What you see in the video below is far more than just isolated trick shots. Rather, it's a compilation of some absolutely stupefying feats done with a roundish item that is much smaller than any ball, and done over seemingly impossible obstacles. It's called "Totting" and, quite frankly, it looks absolutely fantastic.

If you couldn't tell from the video itself, "Totting" is the self-appointed name for throwing and catching marshmallows in one's mouth, as designated by a group of teenagers from Glen Rock (N.J.) High who started the fad nearly two months ago and have advanced into more and more difficult tricks as they move along.

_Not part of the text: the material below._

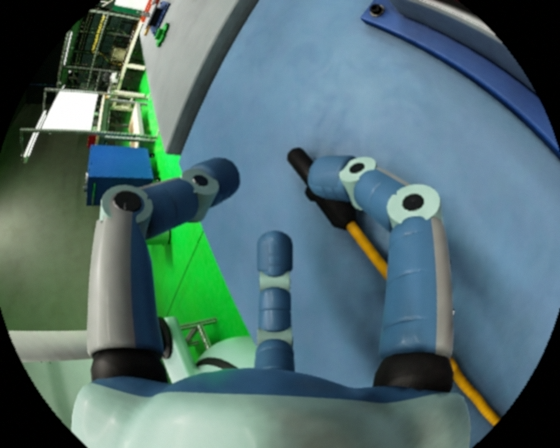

The sport even comes with one of the more authentic and wholesome origin stories you'll ever find. The teens -- Anthony D'Onofrio, Ryan Pulford, Jake Pellegrino and Joey Cinquegrana -- are all 16-year-old students at Glen Rock and came up with the idea over lunch one day, when Pellegrino bought tater tots and the quartet began tossing them up and catching them in their mouths. It was fun (hey, catching food items in one's mouth almost always is, right? Just ask a seal), and within a couple of days, the teens were doing fairly advanced tricks with tater tots.

Those tater tots are where the name Totting comes from, though they also presented a series of problems. First, tater tots aren't as portable to trek around and attempt tricks on the run, Napolean Dynamite tactics notwithstanding. Secondly, tater tots also required oven work or a nearby cafeteria, and neither condition was always available to the teens.

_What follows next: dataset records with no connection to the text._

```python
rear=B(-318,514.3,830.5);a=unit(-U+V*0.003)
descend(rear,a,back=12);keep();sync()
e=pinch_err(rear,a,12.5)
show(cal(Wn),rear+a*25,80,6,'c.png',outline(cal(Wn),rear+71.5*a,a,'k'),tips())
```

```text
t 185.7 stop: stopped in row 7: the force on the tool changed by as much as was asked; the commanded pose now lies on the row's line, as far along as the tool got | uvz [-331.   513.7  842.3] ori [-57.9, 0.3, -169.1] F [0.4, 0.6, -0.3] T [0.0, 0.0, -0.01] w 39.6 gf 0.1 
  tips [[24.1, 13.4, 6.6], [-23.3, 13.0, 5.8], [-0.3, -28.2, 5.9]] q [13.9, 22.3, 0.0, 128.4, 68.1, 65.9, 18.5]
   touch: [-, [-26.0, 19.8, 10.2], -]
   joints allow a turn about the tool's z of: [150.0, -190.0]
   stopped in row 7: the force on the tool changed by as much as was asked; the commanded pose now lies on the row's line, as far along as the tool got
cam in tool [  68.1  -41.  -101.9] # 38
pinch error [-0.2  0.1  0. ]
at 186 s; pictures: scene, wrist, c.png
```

Then one of the crew got an idea: If they switched to large marshmallows, the marshmallows would be portable, and the tricks would be even more impressive, as the larger marshmallows would be harder to accurately line up and catch.

Physics itself backs up that sentiment. These aren't footballs or even baseballs or the like, they're marshmallows, which are significantly smaller and have less mass, making their trajectory even tougher to judge. That means all these tricks are much harder with Jet Puffed and the like than they would be with larger, more commonly used balls.

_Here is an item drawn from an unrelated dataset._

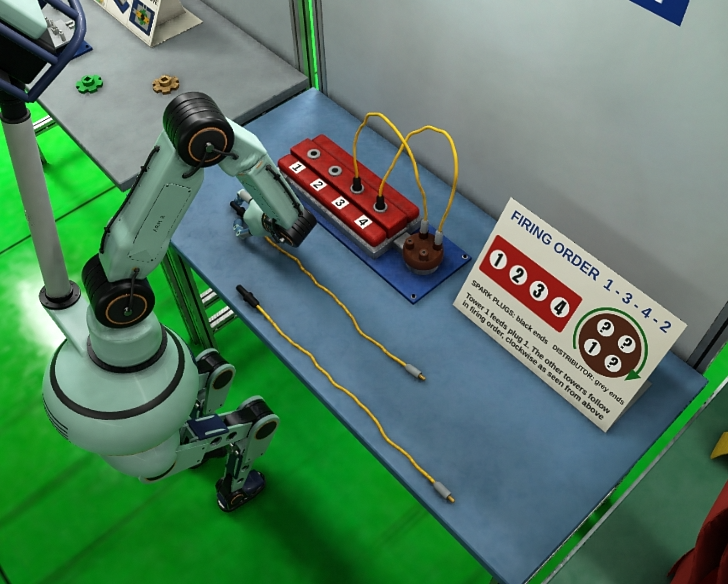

The move to marshmallows allowed the Glen Rock crew to travel wherever they wanted, and set the groundwork for some pretty fantastic mouth-catching feats. Connections from over the top of a Philadelphia-area SEPTA commuter train? Check. Tossing a "mallow" over a 20-foot outcropping of rock? Sure. A shot from a moving car? No problem. A hockey stick shot into the stands? Sounds fun.

In fact, that's probably the coolest part about the Glen Rock quartet's entire concept: It's just cool. These kids aren't hurting anyone. They're not blowing a ton of money doing something stupid -- in the two months they've been Totting, the teens have allegedly blown through just 50 bags of marshmallows, at a cost of roughly $100 -- and they've developed a pretty remarkable talent in the process, no matter how ridiculously esoteric it may be.

Most importantly, the teens look like they're having a great time, and that they get a whole lot out of throwing and catching marshmallows in their mouths. And they're pretty fun to watch doing it, too.